21 October, 2021 | Nathan Tetzlaff
Normally, when you place your signature on a contract you agree to be bound by the terms in that contract. However, the law says you cannot be bound by a contract you were induced to sign under duress. Compelling someone to commit to a contract they would not otherwise commit to renders that contract null and void.
What is Duress?
Duress, in a contractual context, refers to a situation where a person is pressured into signing a document they would not have signed without that pressure. The most common form of duress is coercion. That is, when another person threatens you if you don’t sign the contract. A common indication of duress is when understands the decision they are making but are nonetheless acting against their own interests.
For pressure to make a contract null and void, the Court must find that this was “illegitimate pressure”.
A negotiation for a contract may be robust, vigorous, even potentially aggressive. A contract may not result in a good outcome for everyone, nor does the law expect that. Therefore, while negative outcomes for a party in a contract are a red flag, this is not automatically evidence of illegitimate pressure. The Court needs to consider the particular circumstances, and the parties’ behaviour at and before the contract was signed.
What is Illegitimate Pressure?
Where pressure results from a threat, the nature and circumstances of the threat will determine whether the pressure was legitimate or illegitimate. If the threat is unlawful, that will be an example of illegitimate pressure. However, some threats that don’t break the law could nonetheless amount to illegitimate pressure.
Unlawful consequences are those that directly violate the law, such as a threat of violence against you or a threat to break a previous contract.
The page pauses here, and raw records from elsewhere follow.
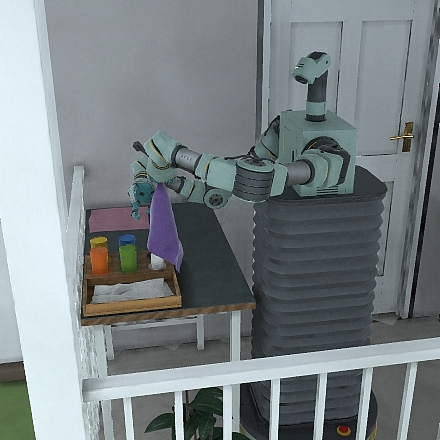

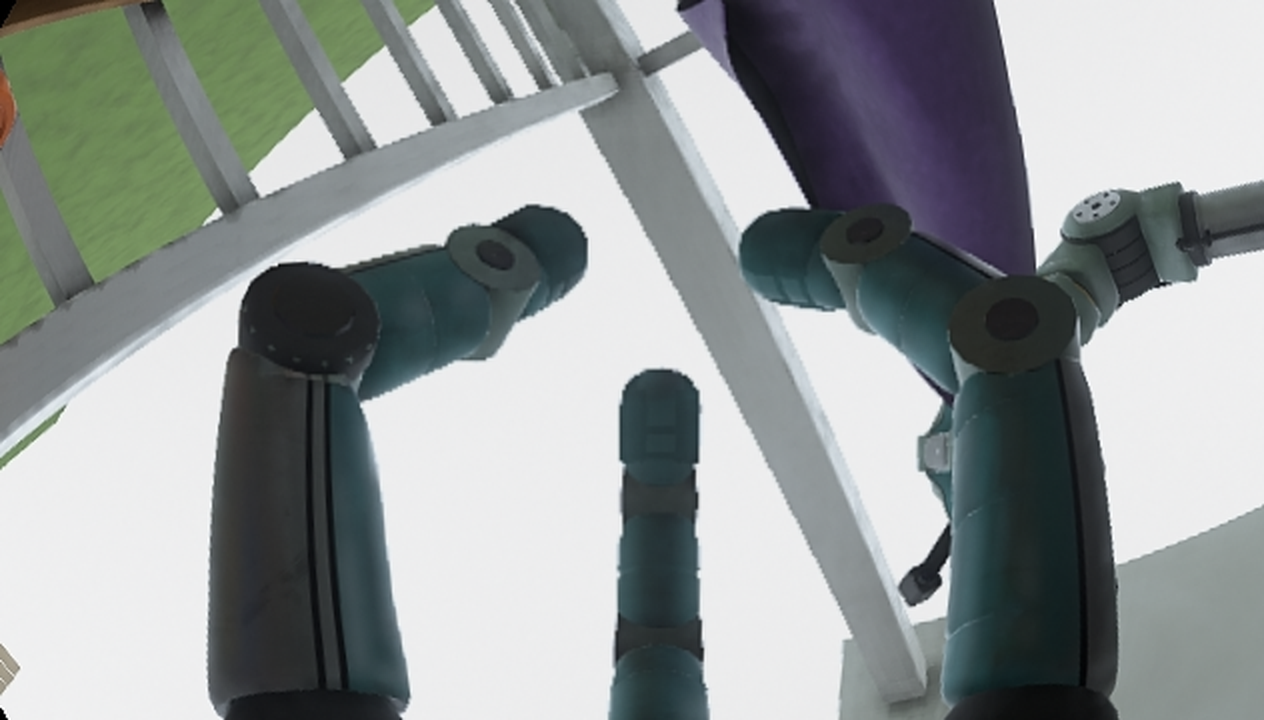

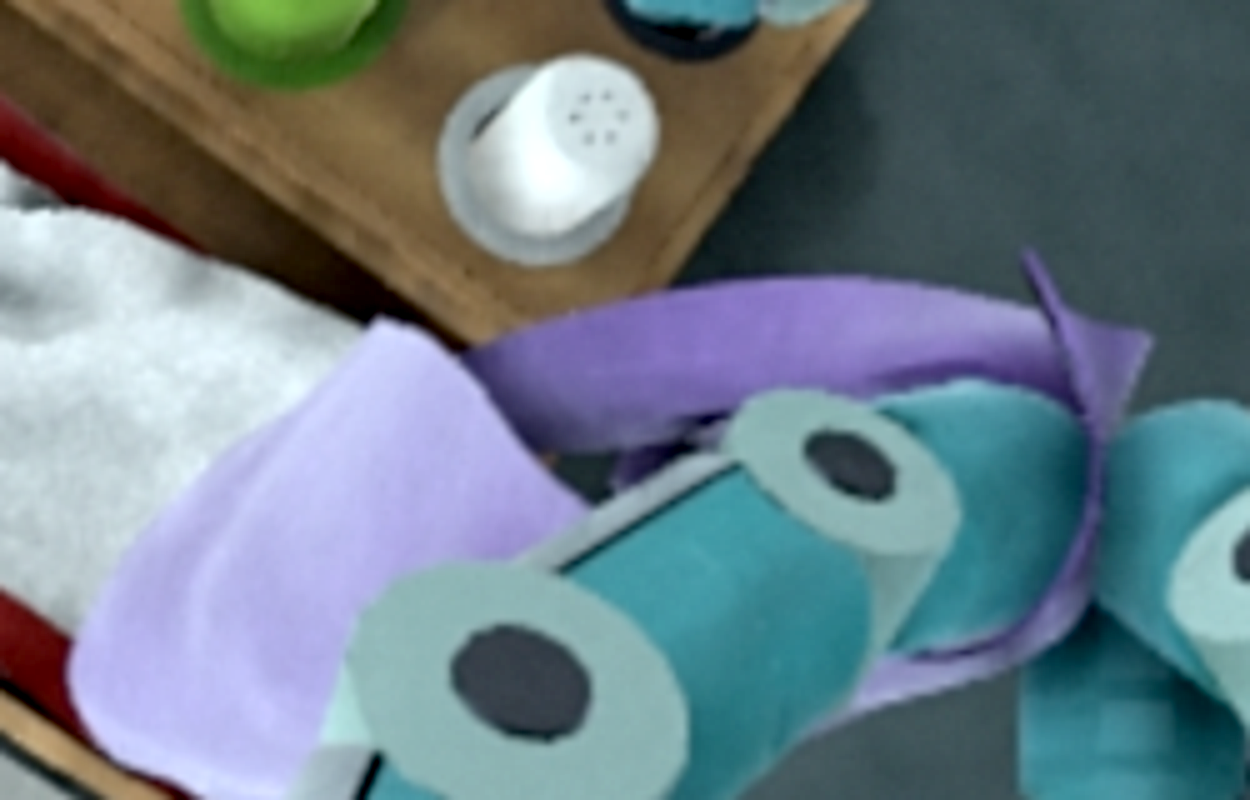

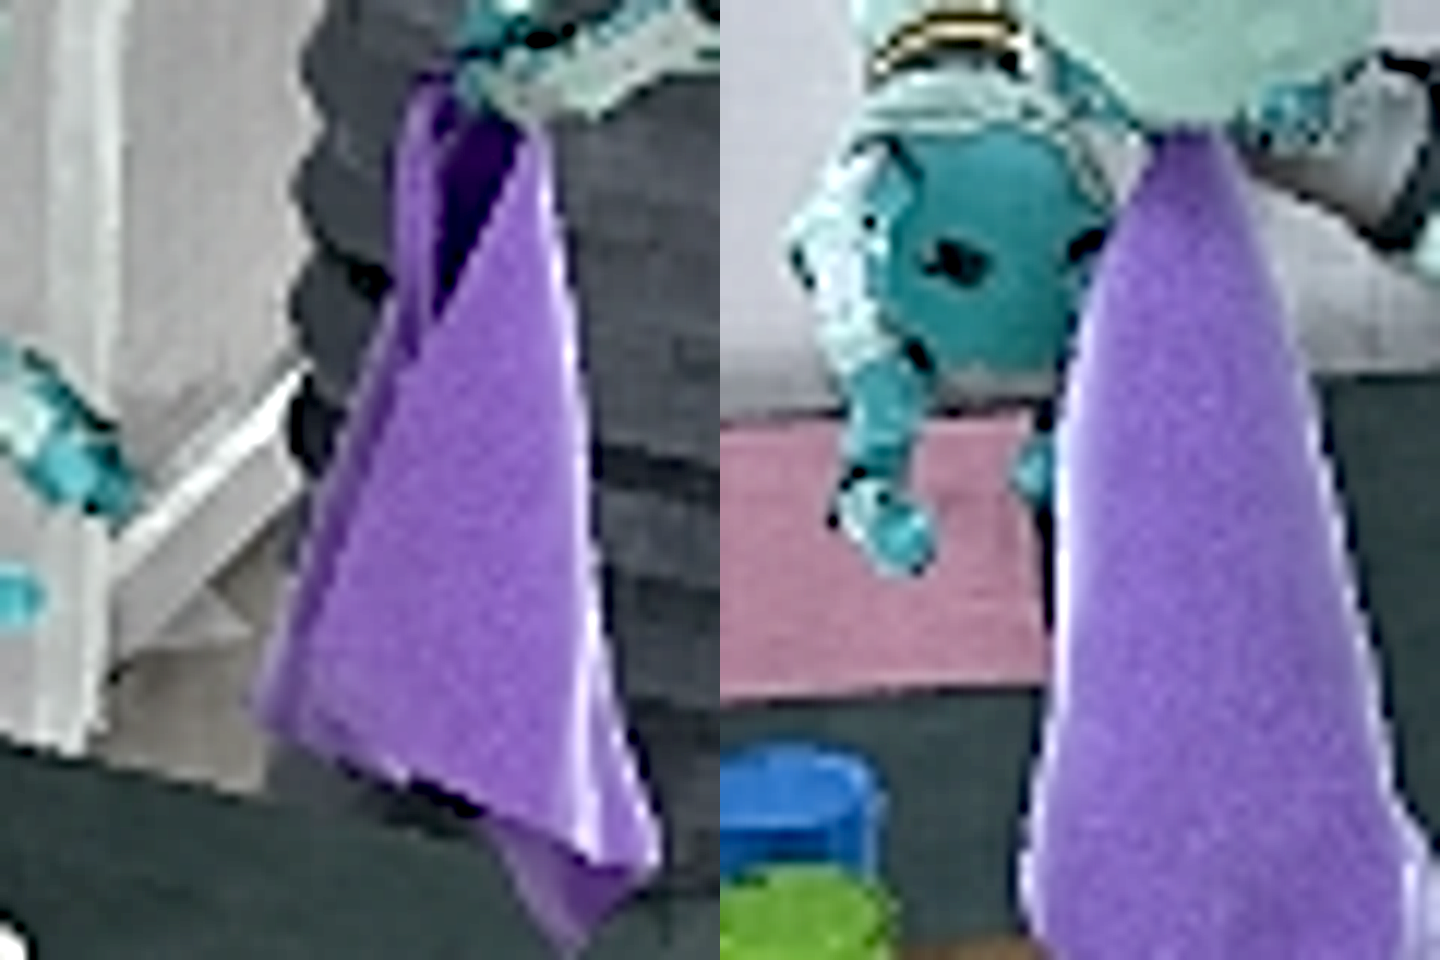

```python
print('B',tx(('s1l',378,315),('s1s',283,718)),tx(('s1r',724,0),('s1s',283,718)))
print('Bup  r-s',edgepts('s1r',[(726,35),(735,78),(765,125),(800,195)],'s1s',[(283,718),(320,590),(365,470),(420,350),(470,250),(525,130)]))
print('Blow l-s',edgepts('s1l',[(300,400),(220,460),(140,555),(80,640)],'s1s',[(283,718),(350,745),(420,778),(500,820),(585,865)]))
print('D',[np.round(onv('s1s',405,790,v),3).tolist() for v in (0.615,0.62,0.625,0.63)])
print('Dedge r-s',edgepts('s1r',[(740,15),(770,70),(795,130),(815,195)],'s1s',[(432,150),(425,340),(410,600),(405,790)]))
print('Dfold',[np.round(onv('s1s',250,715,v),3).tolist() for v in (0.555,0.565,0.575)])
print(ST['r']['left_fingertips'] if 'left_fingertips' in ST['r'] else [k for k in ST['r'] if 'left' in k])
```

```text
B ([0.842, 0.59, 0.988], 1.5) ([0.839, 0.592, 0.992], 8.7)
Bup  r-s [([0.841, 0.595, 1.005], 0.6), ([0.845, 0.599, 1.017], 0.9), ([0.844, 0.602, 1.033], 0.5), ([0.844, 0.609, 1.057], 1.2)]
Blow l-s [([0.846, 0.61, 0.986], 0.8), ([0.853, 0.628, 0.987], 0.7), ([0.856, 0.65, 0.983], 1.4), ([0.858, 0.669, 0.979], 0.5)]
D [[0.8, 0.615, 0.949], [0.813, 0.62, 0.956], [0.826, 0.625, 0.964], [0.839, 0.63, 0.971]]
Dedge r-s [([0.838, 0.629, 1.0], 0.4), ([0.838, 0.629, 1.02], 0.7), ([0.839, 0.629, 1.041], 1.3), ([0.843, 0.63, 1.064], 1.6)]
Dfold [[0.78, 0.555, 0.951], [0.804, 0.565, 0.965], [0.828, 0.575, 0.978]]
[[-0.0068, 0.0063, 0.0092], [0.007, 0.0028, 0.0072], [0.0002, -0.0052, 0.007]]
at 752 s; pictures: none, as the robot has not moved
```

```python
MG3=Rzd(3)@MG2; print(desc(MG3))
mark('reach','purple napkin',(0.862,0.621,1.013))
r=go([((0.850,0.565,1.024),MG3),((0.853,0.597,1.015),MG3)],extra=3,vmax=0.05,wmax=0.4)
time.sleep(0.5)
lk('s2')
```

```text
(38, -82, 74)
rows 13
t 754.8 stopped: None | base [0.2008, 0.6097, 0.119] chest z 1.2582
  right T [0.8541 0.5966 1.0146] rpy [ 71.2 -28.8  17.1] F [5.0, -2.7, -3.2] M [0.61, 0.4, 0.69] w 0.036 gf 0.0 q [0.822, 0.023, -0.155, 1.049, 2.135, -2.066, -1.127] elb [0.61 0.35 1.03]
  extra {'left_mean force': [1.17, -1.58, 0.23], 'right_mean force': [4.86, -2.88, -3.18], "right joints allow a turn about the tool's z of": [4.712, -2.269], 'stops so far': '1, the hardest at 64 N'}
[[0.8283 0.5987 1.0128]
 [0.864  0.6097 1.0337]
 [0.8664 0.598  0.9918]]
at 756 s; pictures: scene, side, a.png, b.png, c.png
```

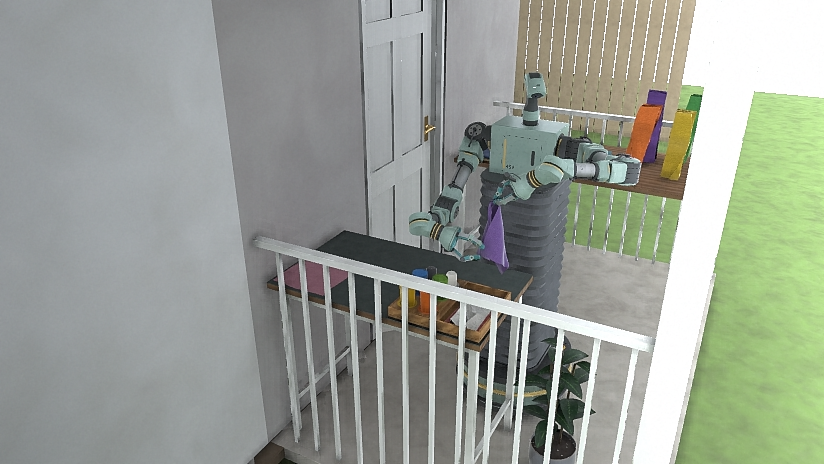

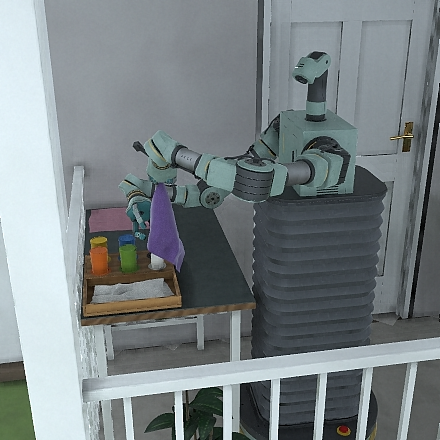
A threat of an unlawful consequence would be considered an illegitimate pressure that could amount to duress.
Lawful consequences are those that do not go against the law, but which may still involve unfavourable outcomes. Therefore, lawful consequences can still be illegitimate pressures if they are made in a threatening way intended to coerce you to sign a contract. For example, if someone threatens to inflict bodily harm upon themselves if you do not agree to the terms of a contract then this may be a lawful consequence that could amount to an illegitimate pressure, and therefore, duress.
How to Prove you Were Under Duress?
To prove you were under duress you must establish that you agreed to a contract because of a threat of illegitimate pressure and would not have signed the contract if the threat did not exist.
Evidence of duress often includes:
- The actions you take to avoid your contractual obligations since signing the contract;
- That the contract was against your interests;
- Identifying the type of pressure or coercion with evidence such as a threatening email or witness statement;
- Showing that but for the pressure, you would not have signed the contract.
What Happens if you are Found to have Signed a Contract Under Duress?
If the Court determines that a contract was signed under duress, that contract is rendered null and void as if it was never signed.